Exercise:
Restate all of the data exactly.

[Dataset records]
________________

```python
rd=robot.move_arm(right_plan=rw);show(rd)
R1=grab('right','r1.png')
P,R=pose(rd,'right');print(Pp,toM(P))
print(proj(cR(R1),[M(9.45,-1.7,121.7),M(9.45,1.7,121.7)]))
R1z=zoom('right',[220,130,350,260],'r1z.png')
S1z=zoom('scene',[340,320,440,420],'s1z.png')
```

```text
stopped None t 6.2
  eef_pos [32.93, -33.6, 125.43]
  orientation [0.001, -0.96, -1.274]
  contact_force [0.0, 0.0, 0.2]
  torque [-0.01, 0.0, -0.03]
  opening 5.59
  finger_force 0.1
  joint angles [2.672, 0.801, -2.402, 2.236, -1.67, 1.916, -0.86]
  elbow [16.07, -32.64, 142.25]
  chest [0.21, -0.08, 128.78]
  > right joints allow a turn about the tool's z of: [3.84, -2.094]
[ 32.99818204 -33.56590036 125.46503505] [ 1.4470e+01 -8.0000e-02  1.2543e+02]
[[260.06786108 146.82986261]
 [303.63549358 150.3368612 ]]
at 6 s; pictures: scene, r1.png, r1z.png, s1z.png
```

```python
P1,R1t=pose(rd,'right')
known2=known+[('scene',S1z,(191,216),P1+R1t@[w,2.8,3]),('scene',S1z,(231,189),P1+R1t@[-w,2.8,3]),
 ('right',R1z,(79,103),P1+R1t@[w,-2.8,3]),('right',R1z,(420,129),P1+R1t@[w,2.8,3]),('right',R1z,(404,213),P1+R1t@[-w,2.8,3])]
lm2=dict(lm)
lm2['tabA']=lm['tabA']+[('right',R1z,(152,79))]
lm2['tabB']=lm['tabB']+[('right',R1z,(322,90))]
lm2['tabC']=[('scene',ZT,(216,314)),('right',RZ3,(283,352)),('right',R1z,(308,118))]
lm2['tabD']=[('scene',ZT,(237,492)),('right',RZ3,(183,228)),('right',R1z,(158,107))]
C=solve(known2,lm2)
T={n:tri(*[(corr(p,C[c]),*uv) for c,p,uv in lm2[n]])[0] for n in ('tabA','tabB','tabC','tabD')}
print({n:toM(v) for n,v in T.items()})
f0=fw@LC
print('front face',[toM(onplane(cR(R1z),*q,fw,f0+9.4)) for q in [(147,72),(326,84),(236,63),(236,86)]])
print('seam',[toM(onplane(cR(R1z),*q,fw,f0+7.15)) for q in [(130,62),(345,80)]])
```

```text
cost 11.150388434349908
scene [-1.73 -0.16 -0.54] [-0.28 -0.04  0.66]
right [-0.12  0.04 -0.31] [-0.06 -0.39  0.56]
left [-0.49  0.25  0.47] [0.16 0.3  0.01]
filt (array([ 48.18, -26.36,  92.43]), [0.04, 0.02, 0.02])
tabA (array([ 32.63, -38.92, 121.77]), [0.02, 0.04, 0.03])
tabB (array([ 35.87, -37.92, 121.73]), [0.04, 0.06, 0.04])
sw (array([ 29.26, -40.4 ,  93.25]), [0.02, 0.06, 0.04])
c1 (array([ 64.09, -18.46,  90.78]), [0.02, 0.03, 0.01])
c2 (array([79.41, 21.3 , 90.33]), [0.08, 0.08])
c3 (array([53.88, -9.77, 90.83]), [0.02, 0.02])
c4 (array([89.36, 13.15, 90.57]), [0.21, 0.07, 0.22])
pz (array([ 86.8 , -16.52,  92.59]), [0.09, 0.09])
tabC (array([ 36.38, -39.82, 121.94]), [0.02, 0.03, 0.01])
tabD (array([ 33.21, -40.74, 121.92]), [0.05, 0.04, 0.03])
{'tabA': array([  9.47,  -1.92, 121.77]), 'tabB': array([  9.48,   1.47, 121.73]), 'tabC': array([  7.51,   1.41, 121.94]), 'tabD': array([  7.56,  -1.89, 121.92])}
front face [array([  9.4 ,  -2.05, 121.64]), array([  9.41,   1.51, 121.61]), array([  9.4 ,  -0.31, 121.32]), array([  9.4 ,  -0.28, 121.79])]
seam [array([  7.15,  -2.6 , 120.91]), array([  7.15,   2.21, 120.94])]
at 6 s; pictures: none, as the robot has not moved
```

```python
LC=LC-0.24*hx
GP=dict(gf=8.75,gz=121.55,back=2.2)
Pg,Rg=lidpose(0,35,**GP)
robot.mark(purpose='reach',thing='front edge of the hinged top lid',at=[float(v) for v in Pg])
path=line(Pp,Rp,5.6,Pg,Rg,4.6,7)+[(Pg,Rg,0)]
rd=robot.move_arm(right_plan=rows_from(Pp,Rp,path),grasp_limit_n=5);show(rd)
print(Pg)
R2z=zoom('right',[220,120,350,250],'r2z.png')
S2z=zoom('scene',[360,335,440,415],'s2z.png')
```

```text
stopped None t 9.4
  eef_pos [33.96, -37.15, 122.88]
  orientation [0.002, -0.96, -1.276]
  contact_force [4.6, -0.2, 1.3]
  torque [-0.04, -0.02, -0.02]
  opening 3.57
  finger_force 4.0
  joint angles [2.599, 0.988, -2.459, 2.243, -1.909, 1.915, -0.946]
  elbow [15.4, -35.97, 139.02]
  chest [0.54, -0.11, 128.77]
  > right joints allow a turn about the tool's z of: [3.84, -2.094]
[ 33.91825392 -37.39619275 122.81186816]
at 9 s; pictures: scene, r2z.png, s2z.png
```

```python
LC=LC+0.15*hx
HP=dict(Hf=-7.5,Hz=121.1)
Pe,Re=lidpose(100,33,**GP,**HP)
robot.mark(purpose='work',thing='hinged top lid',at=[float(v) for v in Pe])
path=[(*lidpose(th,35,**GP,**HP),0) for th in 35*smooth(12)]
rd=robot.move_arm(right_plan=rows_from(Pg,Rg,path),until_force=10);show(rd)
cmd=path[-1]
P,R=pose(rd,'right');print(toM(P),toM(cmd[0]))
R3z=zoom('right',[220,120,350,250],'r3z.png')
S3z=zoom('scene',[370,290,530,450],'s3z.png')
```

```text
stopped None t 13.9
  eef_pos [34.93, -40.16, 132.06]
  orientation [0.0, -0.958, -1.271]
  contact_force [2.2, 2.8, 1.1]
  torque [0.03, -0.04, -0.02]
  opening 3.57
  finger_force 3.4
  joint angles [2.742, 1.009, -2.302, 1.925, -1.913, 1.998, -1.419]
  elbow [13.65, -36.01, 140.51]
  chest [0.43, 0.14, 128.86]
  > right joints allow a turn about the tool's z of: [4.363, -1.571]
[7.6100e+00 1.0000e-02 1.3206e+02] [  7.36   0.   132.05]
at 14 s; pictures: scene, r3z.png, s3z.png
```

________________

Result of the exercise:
```python
rd=robot.move_arm(right_plan=rw);show(rd)
R1=grab('right','r1.png')
P,R=pose(rd,'right');print(Pp,toM(P))
print(proj(cR(R1),[M(9.45,-1.7,121.7),M(9.45,1.7,121.7)]))
R1z=zoom('right',[220,130,350,260],'r1z.png')
S1z=zoom('scene',[340,320,440,420],'s1z.png')
```

```text
stopped None t 6.2
  eef_pos [32.93, -33.6, 125.43]
  orientation [0.001, -0.96, -1.274]
  contact_force [0.0, 0.0, 0.2]
  torque [-0.01, 0.0, -0.03]
  opening 5.59
  finger_force 0.1
  joint angles [2.672, 0.801, -2.402, 2.236, -1.67, 1.916, -0.86]
  elbow [16.07, -32.64, 142.25]
  chest [0.21, -0.08, 128.78]
  > right joints allow a turn about the tool's z of: [3.84, -2.094]
[ 32.99818204 -33.56590036 125.46503505] [ 1.4470e+01 -8.0000e-02  1.2543e+02]
[[260.06786108 146.82986261]
 [303.63549358 150.3368612 ]]
at 6 s; pictures: scene, r1.png, r1z.png, s1z.png
```

```python
P1,R1t=pose(rd,'right')
known2=known+[('scene',S1z,(191,216),P1+R1t@[w,2.8,3]),('scene',S1z,(231,189),P1+R1t@[-w,2.8,3]),
 ('right',R1z,(79,103),P1+R1t@[w,-2.8,3]),('right',R1z,(420,129),P1+R1t@[w,2.8,3]),('right',R1z,(404,213),P1+R1t@[-w,2.8,3])]
lm2=dict(lm)
lm2['tabA']=lm['tabA']+[('right',R1z,(152,79))]
lm2['tabB']=lm['tabB']+[('right',R1z,(322,90))]
lm2['tabC']=[('scene',ZT,(216,314)),('right',RZ3,(283,352)),('right',R1z,(308,118))]
lm2['tabD']=[('scene',ZT,(237,492)),('right',RZ3,(183,228)),('right',R1z,(158,107))]
C=solve(known2,lm2)
T={n:tri(*[(corr(p,C[c]),*uv) for c,p,uv in lm2[n]])[0] for n in ('tabA','tabB','tabC','tabD')}
print({n:toM(v) for n,v in T.items()})
f0=fw@LC
print('front face',[toM(onplane(cR(R1z),*q,fw,f0+9.4)) for q in [(147,72),(326,84),(236,63),(236,86)]])
print('seam',[toM(onplane(cR(R1z),*q,fw,f0+7.15)) for q in [(130,62),(345,80)]])
```

```text
cost 11.150388434349908
scene [-1.73 -0.16 -0.54] [-0.28 -0.04  0.66]
right [-0.12  0.04 -0.31] [-0.06 -0.39  0.56]
left [-0.49  0.25  0.47] [0.16 0.3  0.01]
filt (array([ 48.18, -26.36,  92.43]), [0.04, 0.02, 0.02])
tabA (array([ 32.63, -38.92, 121.77]), [0.02, 0.04, 0.03])
tabB (array([ 35.87, -37.92, 121.73]), [0.04, 0.06, 0.04])
sw (array([ 29.26, -40.4 ,  93.25]), [0.02, 0.06, 0.04])
c1 (array([ 64.09, -18.46,  90.78]), [0.02, 0.03, 0.01])
c2 (array([79.41, 21.3 , 90.33]), [0.08, 0.08])
c3 (array([53.88, -9.77, 90.83]), [0.02, 0.02])
c4 (array([89.36, 13.15, 90.57]), [0.21, 0.07, 0.22])
pz (array([ 86.8 , -16.52,  92.59]), [0.09, 0.09])
tabC (array([ 36.38, -39.82, 121.94]), [0.02, 0.03, 0.01])
tabD (array([ 33.21, -40.74, 121.92]), [0.05, 0.04, 0.03])
{'tabA': array([  9.47,  -1.92, 121.77]), 'tabB': array([  9.48,   1.47, 121.73]), 'tabC': array([  7.51,   1.41, 121.94]), 'tabD': array([  7.56,  -1.89, 121.92])}
front face [array([  9.4 ,  -2.05, 121.64]), array([  9.41,   1.51, 121.61]), array([  9.4 ,  -0.31, 121.32]), array([  9.4 ,  -0.28, 121.79])]
seam [array([  7.15,  -2.6 , 120.91]), array([  7.15,   2.21, 120.94])]
at 6 s; pictures: none, as the robot has not moved
```

```python
LC=LC-0.24*hx
GP=dict(gf=8.75,gz=121.55,back=2.2)
Pg,Rg=lidpose(0,35,**GP)
robot.mark(purpose='reach',thing='front edge of the hinged top lid',at=[float(v) for v in Pg])
path=line(Pp,Rp,5.6,Pg,Rg,4.6,7)+[(Pg,Rg,0)]
rd=robot.move_arm(right_plan=rows_from(Pp,Rp,path),grasp_limit_n=5);show(rd)
print(Pg)
R2z=zoom('right',[220,120,350,250],'r2z.png')
S2z=zoom('scene',[360,335,440,415],'s2z.png')
```

```text
stopped None t 9.4
  eef_pos [33.96, -37.15, 122.88]
  orientation [0.002, -0.96, -1.276]
  contact_force [4.6, -0.2, 1.3]
  torque [-0.04, -0.02, -0.02]
  opening 3.57
  finger_force 4.0
  joint angles [2.599, 0.988, -2.459, 2.243, -1.909, 1.915, -0.946]
  elbow [15.4, -35.97, 139.02]
  chest [0.54, -0.11, 128.77]
  > right joints allow a turn about the tool's z of: [3.84, -2.094]
[ 33.91825392 -37.39619275 122.81186816]
at 9 s; pictures: scene, r2z.png, s2z.png
```

```python
LC=LC+0.15*hx
HP=dict(Hf=-7.5,Hz=121.1)
Pe,Re=lidpose(100,33,**GP,**HP)
robot.mark(purpose='work',thing='hinged top lid',at=[float(v) for v in Pe])
path=[(*lidpose(th,35,**GP,**HP),0) for th in 35*smooth(12)]
rd=robot.move_arm(right_plan=rows_from(Pg,Rg,path),until_force=10);show(rd)
cmd=path[-1]
P,R=pose(rd,'right');print(toM(P),toM(cmd[0]))
R3z=zoom('right',[220,120,350,250],'r3z.png')
S3z=zoom('scene',[370,290,530,450],'s3z.png')
```

```text
stopped None t 13.9
  eef_pos [34.93, -40.16, 132.06]
  orientation [0.0, -0.958, -1.271]
  contact_force [2.2, 2.8, 1.1]
  torque [0.03, -0.04, -0.02]
  opening 3.57
  finger_force 3.4
  joint angles [2.742, 1.009, -2.302, 1.925, -1.913, 1.998, -1.419]
  elbow [13.65, -36.01, 140.51]
  chest [0.43, 0.14, 128.86]
  > right joints allow a turn about the tool's z of: [4.363, -1.571]
[7.6100e+00 1.0000e-02 1.3206e+02] [  7.36   0.   132.05]
at 14 s; pictures: scene, r3z.png, s3z.png
```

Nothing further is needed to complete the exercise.